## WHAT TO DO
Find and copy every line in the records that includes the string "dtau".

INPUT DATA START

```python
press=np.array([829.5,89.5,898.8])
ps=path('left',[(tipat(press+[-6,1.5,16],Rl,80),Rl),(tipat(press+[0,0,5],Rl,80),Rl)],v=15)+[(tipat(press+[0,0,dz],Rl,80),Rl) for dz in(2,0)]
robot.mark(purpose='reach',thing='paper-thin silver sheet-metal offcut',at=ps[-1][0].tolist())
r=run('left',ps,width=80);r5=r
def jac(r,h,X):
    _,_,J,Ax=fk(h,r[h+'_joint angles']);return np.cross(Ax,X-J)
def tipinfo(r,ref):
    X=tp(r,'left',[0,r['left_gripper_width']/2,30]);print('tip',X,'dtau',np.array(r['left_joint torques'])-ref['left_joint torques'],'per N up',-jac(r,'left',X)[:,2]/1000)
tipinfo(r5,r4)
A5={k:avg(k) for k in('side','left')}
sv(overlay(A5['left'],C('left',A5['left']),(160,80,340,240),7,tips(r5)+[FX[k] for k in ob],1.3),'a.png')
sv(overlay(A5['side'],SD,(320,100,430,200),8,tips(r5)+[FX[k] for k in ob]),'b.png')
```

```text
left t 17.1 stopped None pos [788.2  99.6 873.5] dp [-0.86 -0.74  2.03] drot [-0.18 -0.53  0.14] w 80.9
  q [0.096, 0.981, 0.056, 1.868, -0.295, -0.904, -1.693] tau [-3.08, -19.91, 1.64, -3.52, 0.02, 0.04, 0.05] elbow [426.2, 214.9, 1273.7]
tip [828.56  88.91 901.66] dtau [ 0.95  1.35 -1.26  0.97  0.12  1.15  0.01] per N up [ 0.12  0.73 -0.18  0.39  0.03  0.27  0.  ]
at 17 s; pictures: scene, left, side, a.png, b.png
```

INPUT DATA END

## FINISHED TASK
    X=tp(r,'left',[0,r['left_gripper_width']/2,30]);print('tip',X,'dtau',np.array(r['left_joint torques'])-ref['left_joint torques'],'per N up',-jac(r,'left',X)[:,2]/1000)
tip [828.56  88.91 901.66] dtau [ 0.95  1.35 -1.26  0.97  0.12  1.15  0.01] per N up [ 0.12  0.73 -0.18  0.39  0.03  0.27  0.  ]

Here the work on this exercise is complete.